The structure representing the relations between the values in this table can be depicted in the following arrow diagram:

Modern spreadsheet programs like Microsoft Excel or LibreOffice or OpenOffice allow creating this kind of visualization of dependencies as menu option.

In Excel, the menu item Trace Precedents will produce this representation.

In classical algebraic notation the table we are discussing can be written as an argument of two nonnegative integer arguments in the following way (\(n\) is the row index and \(k\) is the column index):

\[ B(n, k)= \begin{cases}1 & \text { for } n=0 \text { and } k=0 \\ 0 & \text { for } n=0 \text { and } k \gt 0 \\ B(n-1, k) & \text { for } n \gt 0 \text { and } k=0 \\ B(n-1, k-1)+B(n-1, k) & \text { far } n \gt 0 \text { and } k \gt 0\end{cases} \]

These 3 representations (verbal, table, algebraic formula) are equivalent.
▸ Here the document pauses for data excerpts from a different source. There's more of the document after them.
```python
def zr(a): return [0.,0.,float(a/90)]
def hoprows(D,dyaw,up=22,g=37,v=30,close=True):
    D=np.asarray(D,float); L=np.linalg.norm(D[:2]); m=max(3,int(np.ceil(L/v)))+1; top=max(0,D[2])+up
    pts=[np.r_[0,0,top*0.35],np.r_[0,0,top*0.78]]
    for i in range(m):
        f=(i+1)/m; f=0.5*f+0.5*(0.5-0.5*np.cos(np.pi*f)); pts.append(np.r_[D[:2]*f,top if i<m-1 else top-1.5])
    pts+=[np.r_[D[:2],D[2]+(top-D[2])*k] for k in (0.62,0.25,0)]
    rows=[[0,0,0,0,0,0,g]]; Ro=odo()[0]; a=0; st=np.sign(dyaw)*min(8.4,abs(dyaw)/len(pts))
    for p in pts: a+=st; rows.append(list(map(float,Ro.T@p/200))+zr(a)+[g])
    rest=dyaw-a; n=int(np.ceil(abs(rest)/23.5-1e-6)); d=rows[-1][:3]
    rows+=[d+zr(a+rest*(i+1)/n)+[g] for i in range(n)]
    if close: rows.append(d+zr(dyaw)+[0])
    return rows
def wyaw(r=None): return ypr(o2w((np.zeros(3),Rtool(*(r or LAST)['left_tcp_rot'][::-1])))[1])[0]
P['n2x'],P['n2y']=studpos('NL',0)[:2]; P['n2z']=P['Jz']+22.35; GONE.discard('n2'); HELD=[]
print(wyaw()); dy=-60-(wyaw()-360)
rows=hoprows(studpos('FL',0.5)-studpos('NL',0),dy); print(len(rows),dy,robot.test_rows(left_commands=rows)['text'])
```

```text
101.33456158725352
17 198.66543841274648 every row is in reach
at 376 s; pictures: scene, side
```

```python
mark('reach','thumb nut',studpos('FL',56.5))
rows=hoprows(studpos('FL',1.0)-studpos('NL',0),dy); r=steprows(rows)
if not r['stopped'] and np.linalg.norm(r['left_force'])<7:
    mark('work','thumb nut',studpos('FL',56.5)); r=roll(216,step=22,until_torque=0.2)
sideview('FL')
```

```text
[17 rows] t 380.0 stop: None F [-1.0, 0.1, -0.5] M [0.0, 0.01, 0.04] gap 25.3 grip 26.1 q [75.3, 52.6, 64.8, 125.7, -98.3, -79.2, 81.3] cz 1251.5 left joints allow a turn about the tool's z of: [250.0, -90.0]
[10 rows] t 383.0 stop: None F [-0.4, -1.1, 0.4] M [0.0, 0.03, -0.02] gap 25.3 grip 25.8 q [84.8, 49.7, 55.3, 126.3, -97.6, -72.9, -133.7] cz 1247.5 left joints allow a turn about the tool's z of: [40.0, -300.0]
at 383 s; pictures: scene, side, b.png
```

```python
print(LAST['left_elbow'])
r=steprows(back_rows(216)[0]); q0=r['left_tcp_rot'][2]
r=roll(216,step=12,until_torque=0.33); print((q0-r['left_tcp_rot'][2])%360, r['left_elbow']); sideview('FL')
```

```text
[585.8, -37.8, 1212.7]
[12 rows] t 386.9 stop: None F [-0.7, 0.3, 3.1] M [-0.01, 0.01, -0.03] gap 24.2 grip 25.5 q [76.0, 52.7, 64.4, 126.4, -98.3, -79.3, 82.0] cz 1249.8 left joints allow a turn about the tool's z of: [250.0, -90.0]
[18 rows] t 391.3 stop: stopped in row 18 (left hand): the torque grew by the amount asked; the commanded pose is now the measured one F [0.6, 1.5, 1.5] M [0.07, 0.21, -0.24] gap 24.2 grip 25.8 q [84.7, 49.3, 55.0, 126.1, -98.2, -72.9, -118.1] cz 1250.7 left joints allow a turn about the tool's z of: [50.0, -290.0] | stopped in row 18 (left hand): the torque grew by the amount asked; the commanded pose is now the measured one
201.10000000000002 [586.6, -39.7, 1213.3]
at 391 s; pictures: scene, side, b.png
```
The classical mathematical (algebraic) representations, however, is harder to understand than the other two for most nonmathematicians.

Recursion is an essential constituent of this structure. The graphical representation very clearly shows why the recursive definition - which seems to me self-referential is not inconsistent. All the formulas below the top row refer to “the row above”, and the top row does not refer to anything else. Therefore, tracing any definition will stop after a finite number of steps.

The graphical representation allows additional insights.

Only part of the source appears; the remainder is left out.